A Longest Common Extension (LCE) query on a text T of length N asks for the length of the longest common prefix of suffixes starting at given two positions. We show that the signature encoding G of size w = O(min(z log N log^* M, N)) [Mehlhorn et al., Algorithmica 17(2):183-198, 1997] of T, which can be seen as a compressed representation of T, has a capability to support LCE queries in O(log N + log ell log^* M) time, where ell is the answer to the query, z is the size of the Lempel-Ziv77 (LZ77) factorization of T, and M >= 4N is an integer that can be handled in constant time under word RAM model. In compressed space, this is the fastest deterministic LCE data structure in many cases. Moreover, G can be enhanced to support efficient update operations: After processing G in O(w f_A) time, we can insert/delete any (sub)string of length y into/from an arbitrary position of T in O((y + log Nlog^* M) f_A) time, where f_A = O(min{ (loglog M loglog w)/(logloglog M), sqrt(log w/loglog w)}). This yields the first fully dynamic LCE data structure working in compressed space. We also present efficient construction algorithms from various types of inputs: We can construct G in O(N f_A) time from uncompressed string T; in O(n loglog (n log^* M) log N log^* M) time from grammar-compressed string T represented by a straight-line program of size n; and in O(z f_A log N log^* M) time from LZ77-compressed string T with z factors. On top of the above contributions, we show several applications of our data structures which improve previous best known results on grammar-compressed string processing.

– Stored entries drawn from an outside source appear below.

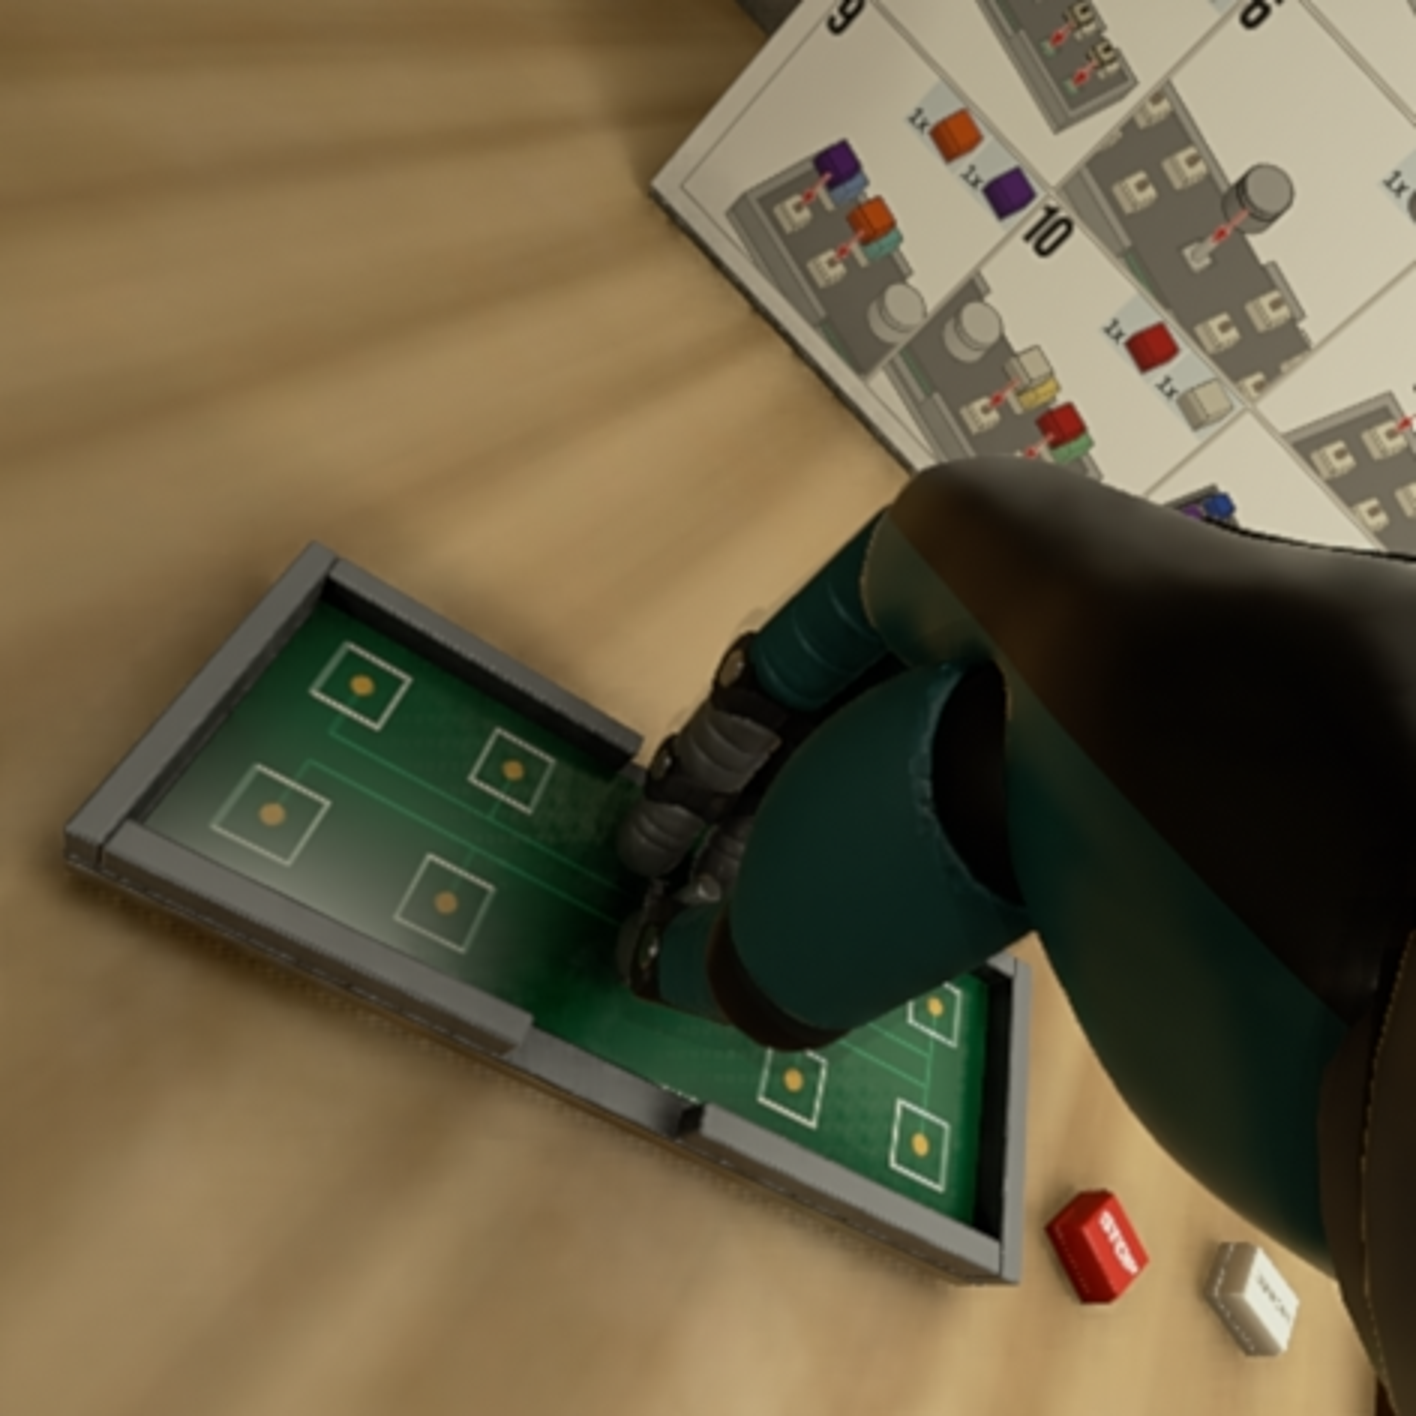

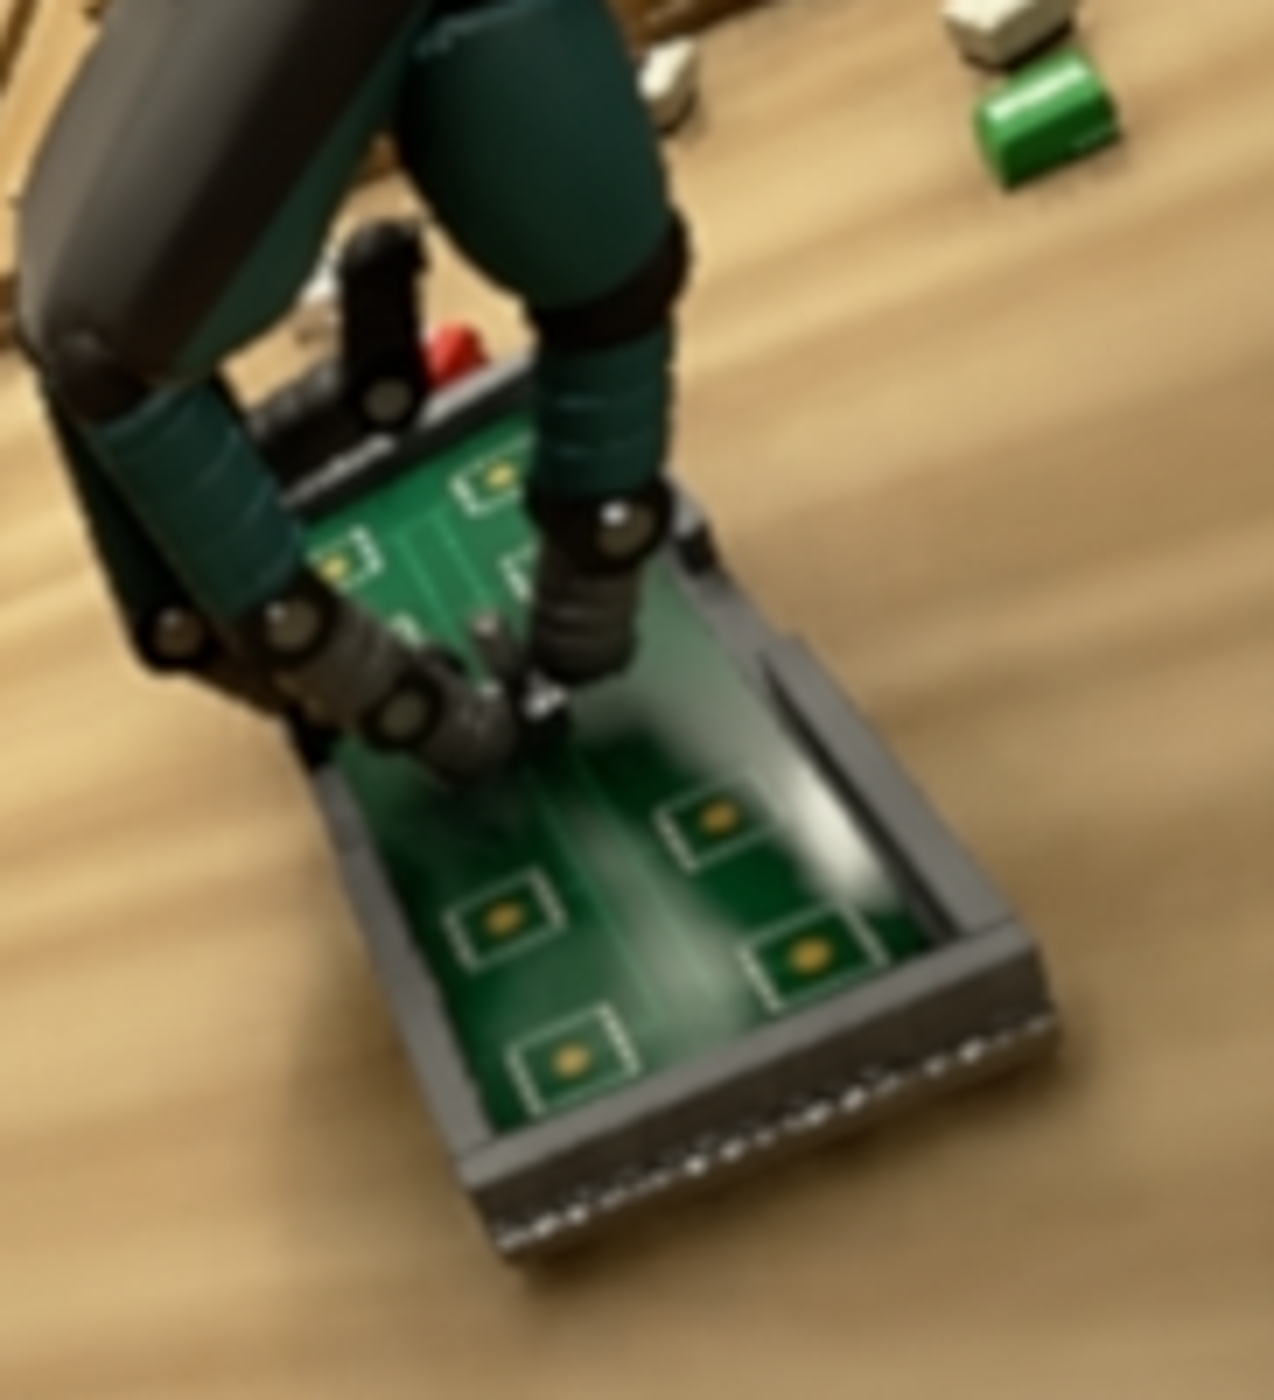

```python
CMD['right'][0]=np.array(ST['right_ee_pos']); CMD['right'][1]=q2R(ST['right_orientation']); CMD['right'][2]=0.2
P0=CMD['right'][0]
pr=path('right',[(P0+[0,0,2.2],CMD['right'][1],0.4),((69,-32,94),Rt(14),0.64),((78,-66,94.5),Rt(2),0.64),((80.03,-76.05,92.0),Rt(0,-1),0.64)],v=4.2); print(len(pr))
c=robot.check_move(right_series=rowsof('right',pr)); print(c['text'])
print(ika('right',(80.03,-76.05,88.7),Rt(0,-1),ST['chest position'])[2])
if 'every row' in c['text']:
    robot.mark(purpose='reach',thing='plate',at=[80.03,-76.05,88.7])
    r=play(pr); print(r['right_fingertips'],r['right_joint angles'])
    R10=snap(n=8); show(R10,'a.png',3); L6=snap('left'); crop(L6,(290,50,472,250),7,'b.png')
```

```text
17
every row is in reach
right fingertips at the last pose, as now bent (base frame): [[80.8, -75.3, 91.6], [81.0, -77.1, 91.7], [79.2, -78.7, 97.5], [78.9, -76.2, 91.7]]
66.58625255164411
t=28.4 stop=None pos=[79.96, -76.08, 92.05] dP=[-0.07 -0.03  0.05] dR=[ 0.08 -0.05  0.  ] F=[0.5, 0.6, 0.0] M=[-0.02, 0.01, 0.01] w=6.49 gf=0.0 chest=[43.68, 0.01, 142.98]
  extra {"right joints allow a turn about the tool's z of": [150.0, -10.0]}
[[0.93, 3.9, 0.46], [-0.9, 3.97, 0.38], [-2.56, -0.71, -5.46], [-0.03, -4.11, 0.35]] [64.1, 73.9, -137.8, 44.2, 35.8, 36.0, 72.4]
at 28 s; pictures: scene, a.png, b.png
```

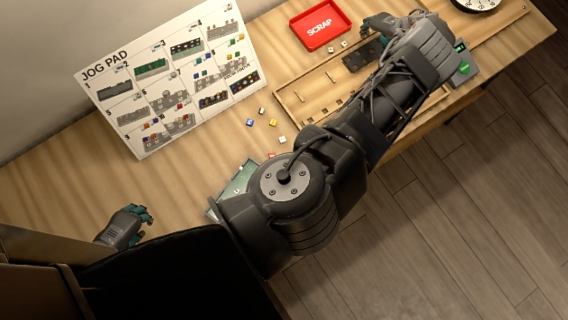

Takaaki Nishimoto, Tomohiro I, Shunsuke Inenaga, Hideo Bannai, and Masayuki Takeda. Fully Dynamic Data Structure for LCE Queries in Compressed Space. In 41st International Symposium on Mathematical Foundations of Computer Science (MFCS 2016). Leibniz International Proceedings in Informatics (LIPIcs), Volume 58, pp. 72:1-72:14, Schloss Dagstuhl - Leibniz-Zentrum für Informatik (2016)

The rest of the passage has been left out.